Stefano Chiappelli, Segretario generale Sunia: «In Europa siamo uno degli ultimi Paesi per offerta di abitazioni pubbliche in affitto, appena il 4% sul totale»
di Laura Cavestri
2' di lettura
«Sono oltre trent’anni che si è pensato di risolvere il problema abitativo agevolando l’acquisto di una casa. Oggi bisogna fare l’opposto. Aumentare l’offerta di edilizia residenza sociale per le fasce più fragili della società e, contemporaneamente, un housing sociale per venire incontro a quella fascia grigia, troppo “ricca” per la casa popolare, ma incapace di sostenere i canoni di mercato. E per fare entrambi, serve un’unica regia pubblica e nazionale». Ne è convinto Stefano Chiappelli, segretario generale del Sunia, sindacato degli inquilini, per cui il disagio abitativo è frutto, da anni, della mancanza di una politica per la casa
Come si affronta il disagio abitativo?
In Europa siamo uno degli ultimi Paesi per offerta di abitazioni pubbliche in affitto, appena il 4% sul totale. Serve un nuovo piano casa. Stimiamo che servano almeno 600mila unità, che riteniamo possano venire dal recupero delle periferie e delle aree dismesse, grazie anche a un intelligente impiego dei fondi del Pnrr e dei Pinqua, proprio per il risanamento delle periferie.
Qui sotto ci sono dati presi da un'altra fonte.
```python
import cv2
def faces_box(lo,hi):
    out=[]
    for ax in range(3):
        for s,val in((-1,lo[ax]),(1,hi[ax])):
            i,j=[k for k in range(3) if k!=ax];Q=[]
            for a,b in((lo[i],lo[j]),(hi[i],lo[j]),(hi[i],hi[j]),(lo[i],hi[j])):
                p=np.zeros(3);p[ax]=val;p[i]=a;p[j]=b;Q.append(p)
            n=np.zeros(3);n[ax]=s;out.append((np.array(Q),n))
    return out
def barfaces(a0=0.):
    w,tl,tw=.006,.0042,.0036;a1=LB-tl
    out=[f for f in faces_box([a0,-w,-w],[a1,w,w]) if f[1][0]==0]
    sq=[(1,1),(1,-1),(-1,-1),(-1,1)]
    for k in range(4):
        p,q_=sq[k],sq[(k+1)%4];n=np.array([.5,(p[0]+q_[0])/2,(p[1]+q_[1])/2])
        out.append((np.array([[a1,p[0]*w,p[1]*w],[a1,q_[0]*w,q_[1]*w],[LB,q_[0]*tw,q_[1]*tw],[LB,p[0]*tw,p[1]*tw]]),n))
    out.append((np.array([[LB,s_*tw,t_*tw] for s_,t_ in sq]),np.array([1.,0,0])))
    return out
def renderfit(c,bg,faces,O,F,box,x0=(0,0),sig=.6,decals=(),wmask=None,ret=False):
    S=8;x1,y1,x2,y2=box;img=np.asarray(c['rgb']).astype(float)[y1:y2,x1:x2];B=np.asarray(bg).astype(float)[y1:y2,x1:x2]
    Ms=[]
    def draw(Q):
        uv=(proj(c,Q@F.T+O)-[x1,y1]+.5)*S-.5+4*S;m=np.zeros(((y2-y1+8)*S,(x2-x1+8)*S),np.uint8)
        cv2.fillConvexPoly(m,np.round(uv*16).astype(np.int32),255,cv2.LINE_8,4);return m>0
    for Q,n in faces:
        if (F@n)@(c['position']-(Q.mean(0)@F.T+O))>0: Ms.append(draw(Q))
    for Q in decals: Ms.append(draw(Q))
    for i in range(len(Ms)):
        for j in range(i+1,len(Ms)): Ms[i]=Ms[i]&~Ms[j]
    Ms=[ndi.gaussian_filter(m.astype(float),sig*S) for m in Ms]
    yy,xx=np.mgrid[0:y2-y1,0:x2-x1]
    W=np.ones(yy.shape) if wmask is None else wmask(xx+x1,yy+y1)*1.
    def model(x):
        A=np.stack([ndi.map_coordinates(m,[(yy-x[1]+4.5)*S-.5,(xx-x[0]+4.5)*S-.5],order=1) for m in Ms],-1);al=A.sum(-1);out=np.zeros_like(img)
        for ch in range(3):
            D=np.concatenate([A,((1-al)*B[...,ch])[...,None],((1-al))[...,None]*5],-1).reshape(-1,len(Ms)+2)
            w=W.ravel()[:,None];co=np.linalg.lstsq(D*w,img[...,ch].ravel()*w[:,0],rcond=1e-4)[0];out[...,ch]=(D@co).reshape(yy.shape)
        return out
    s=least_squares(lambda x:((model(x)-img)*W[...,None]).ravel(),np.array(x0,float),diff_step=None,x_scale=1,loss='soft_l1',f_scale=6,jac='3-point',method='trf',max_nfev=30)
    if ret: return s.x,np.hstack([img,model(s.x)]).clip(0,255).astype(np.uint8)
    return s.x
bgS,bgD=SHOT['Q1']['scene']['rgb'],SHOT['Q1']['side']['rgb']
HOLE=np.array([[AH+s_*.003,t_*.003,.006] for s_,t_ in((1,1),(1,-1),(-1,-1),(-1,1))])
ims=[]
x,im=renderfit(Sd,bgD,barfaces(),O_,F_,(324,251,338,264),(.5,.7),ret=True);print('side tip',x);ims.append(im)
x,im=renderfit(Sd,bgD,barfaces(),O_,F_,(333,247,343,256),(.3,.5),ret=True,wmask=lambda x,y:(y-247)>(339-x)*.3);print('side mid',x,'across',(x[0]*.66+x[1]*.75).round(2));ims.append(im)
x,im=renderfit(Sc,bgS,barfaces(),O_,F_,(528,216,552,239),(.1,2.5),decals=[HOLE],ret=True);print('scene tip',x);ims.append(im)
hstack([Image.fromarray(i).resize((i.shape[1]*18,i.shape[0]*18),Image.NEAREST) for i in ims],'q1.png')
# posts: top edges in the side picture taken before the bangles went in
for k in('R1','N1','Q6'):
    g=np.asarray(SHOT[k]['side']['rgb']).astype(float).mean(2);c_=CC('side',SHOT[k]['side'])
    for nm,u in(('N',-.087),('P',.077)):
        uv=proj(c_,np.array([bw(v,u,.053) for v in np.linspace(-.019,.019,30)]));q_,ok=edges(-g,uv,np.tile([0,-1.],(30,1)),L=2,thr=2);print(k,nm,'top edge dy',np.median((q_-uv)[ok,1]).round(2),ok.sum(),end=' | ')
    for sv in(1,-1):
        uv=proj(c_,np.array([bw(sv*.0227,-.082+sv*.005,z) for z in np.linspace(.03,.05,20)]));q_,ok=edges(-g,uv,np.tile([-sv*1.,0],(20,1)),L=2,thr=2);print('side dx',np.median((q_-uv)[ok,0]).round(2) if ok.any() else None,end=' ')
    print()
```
Quale responsabilità hanno gli affitti brevi nel sottrarre offerta alla locazione tradizionale?
Certo hanno una parte di responsabilità e bene fa il disegno di legge proposto dal ministro Santanchè a obbligare ogni unità ad avere un codice identificativo (Cin) e a porre il limite di due appartamenti locati per proprietario (oltre, scatterebbe l’attività d’impresa, ndr). Ma non risolve il problema. Va anche detto che molti proprietari optano per questa formula per evitare morosità e contenziosi. Con la povertà e le diseguaglianze che crescono, può un Paese come il nostro non rifinanziare il fondo per l’affitto e la morosità incolpevole? Il governo Draghi vi aveva messo 300 milioni. Stimiamo che, quest’anno, servano 900 milioni. Per ora, nel fondo, non c’è nulla.
Il canone concordato è ancora poco diffuso. Come lo si agevola?
Applicandolo a tutti i Comuni, non solo quelli cosiddetti a “tensione abitativa”. Crediamo in questo strumento e ci auguriamo che la delega fiscale, nella rivisitazione della tassazione separata, non tocchi la cedolare secca agevolata al 10% che va proprio nella misura di incentivarne la pratica. Si deve lavorare per allargare l’applicazione del canone concordato. Mentre diciamo no alla cedolare su tutte le tipologie di affitto.